No entanto, no destaque sobre o IPC, ontem divulgado, o INE chama a atenção que muita coisa vai mudar, antecipando tempos anémicos para alguns itens do cabaz.

Por exemplo, a forte quebra na procura e nos preços do petróleo por causa da pandemia do coronavírus e do conflito entre a Rússia e a Arábia Saudita arrastou a inflação portuguesa para 0% em março, mas com a quase total paralisação da maior parte das economias pelo mundo fora é expectável que o custo do petróleo não dispare já.

Segundo o INE, "a variação homóloga do Índice de Preços no Consumidor (IPC) foi nula em março de 2020, taxa inferior em 0,4 pontos percentuais (p.p.) à registada no mês anterior".

Esta travagem na evolução dos preços "traduziu sobretudo a variação homóloga de -3,7% do índice relativo aos produtos energéticos (0,9% em fevereiro), refletindo a evolução dos preços nos mercados internacionais associada à redução da procura deste tipo de produtos devido à pandemia e às divergências entre os países produtores de petróleo".

Expurgando o efeito da energia e dos alimentos básicos do cabaz dos consumidores, a inflação também foi zero, o que é mais um sinal da anemia económica que começou a alastrar em meados de março, por causa do lock down (cancelamento das atividades económicas e limitação à mobilidade das pessoas).

Turismo e aviação sofrem primeiro embate

O INE alerta que este fenómeno é capaz de se agravar bastante a partir de agora, à medida que for acumulando informação sobre o impacto da crise nos preços.

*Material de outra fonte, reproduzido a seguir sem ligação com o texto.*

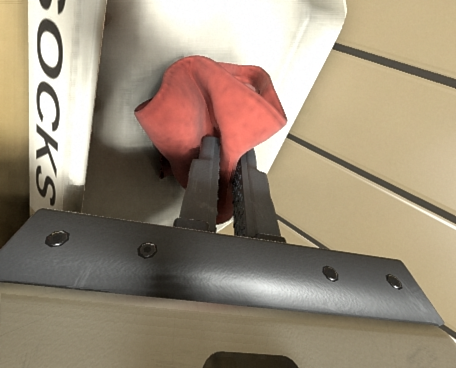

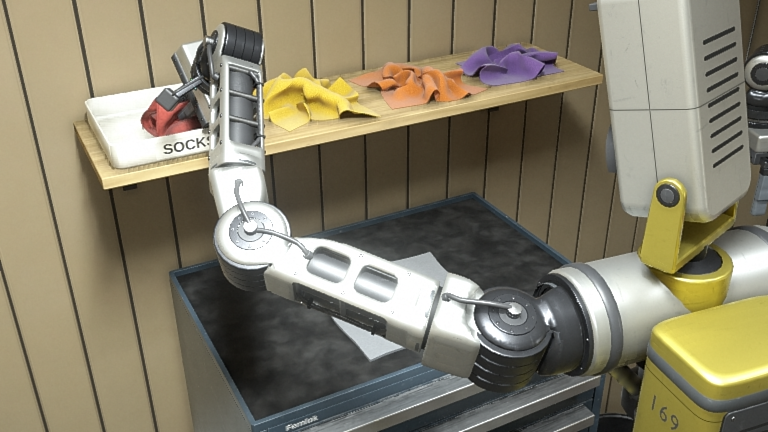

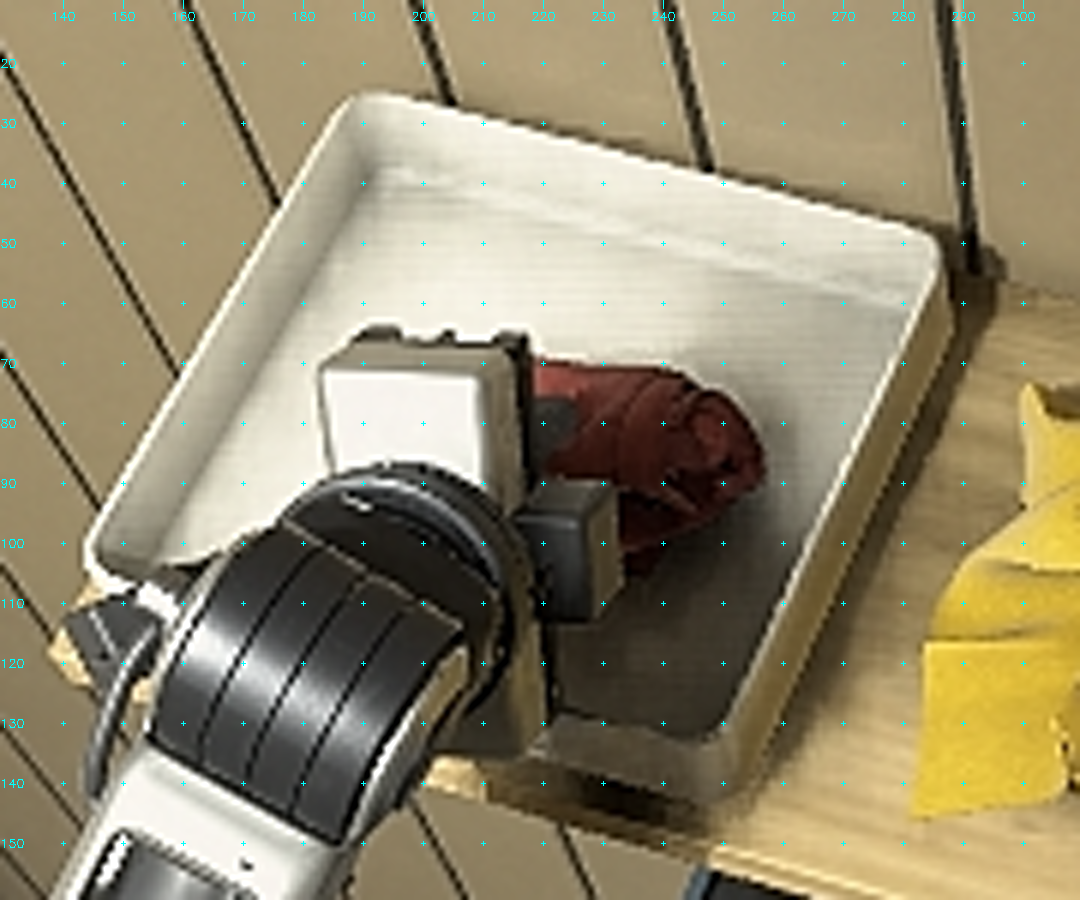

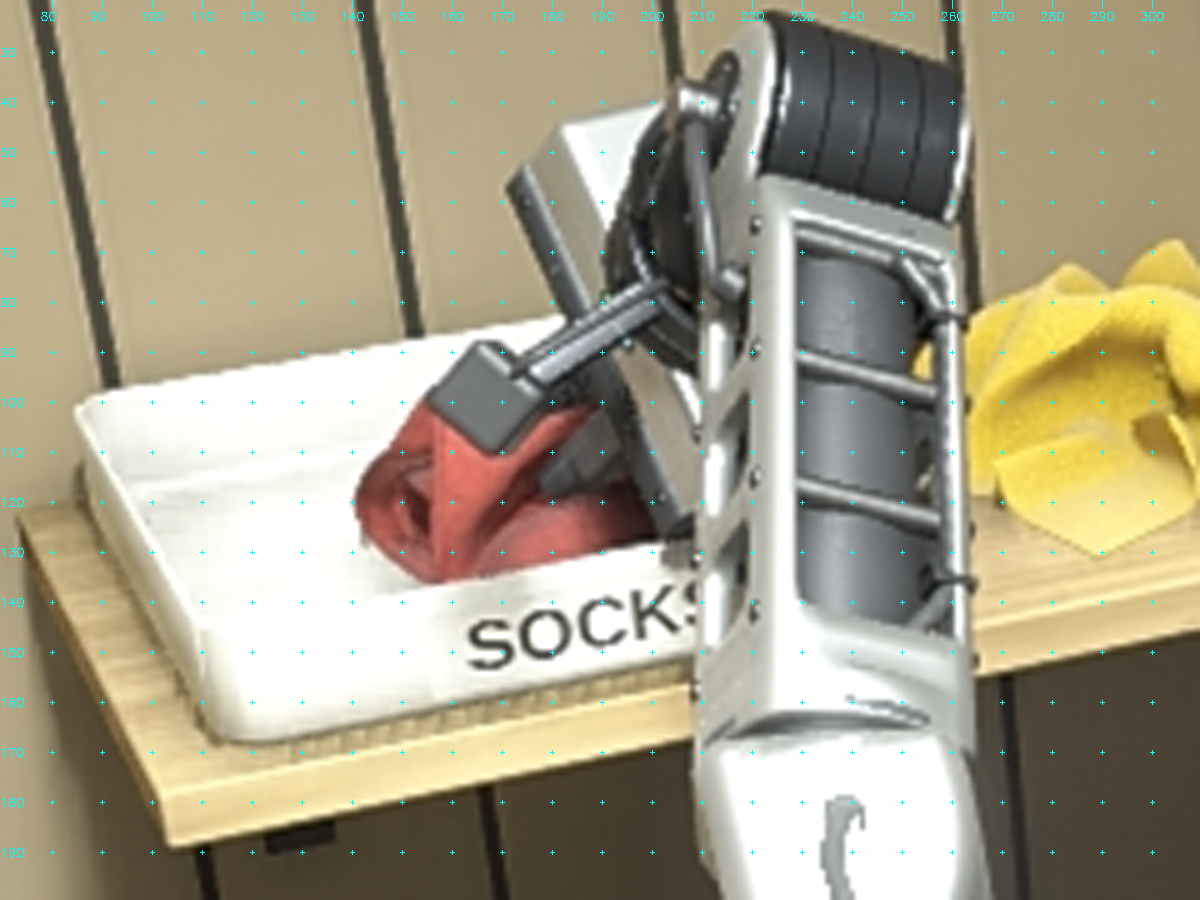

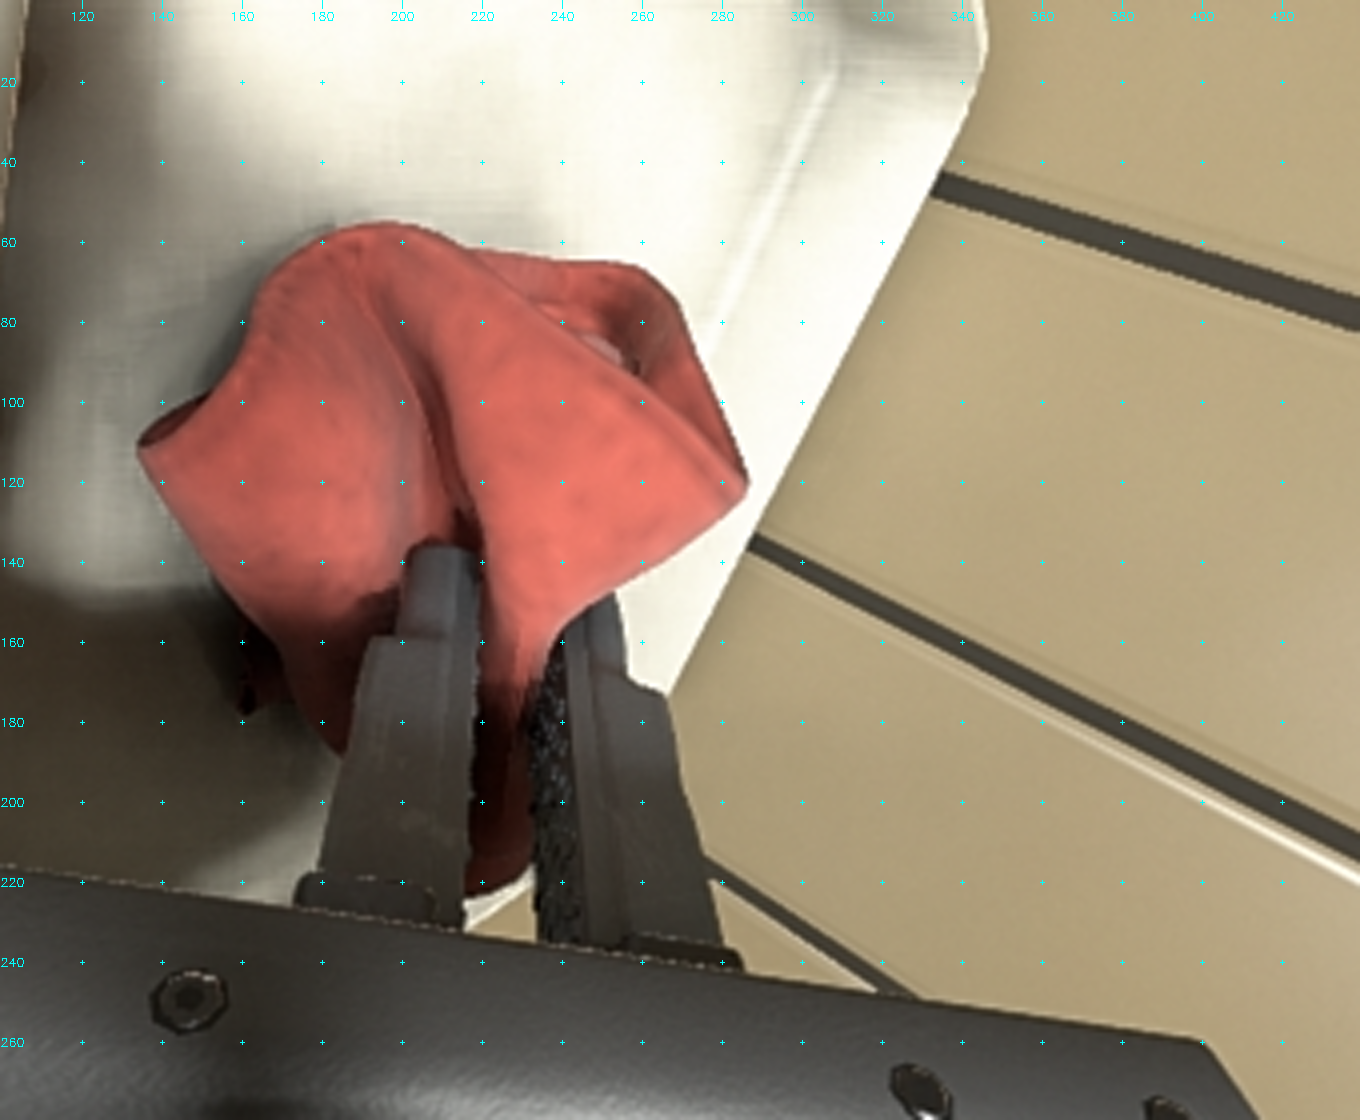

Para já, nota-se que já se sente que a quebra de atividade começou a corroer os preços do setor do turismo, nomeadamente da hotelaria e do alojamento bem como do transporte aéreo.

Por tipo de despesa, o INE indica quais os segmentos em que a inflação, já de si negativa, ainda afundou mais. "É de destacar a diminuição da taxa de variação homóloga das classes dos transportes e do lazer, recreação e cultura, com variações de -1,6% e -2%, respetivamente (0,9% e -1,6% no mês anterior)".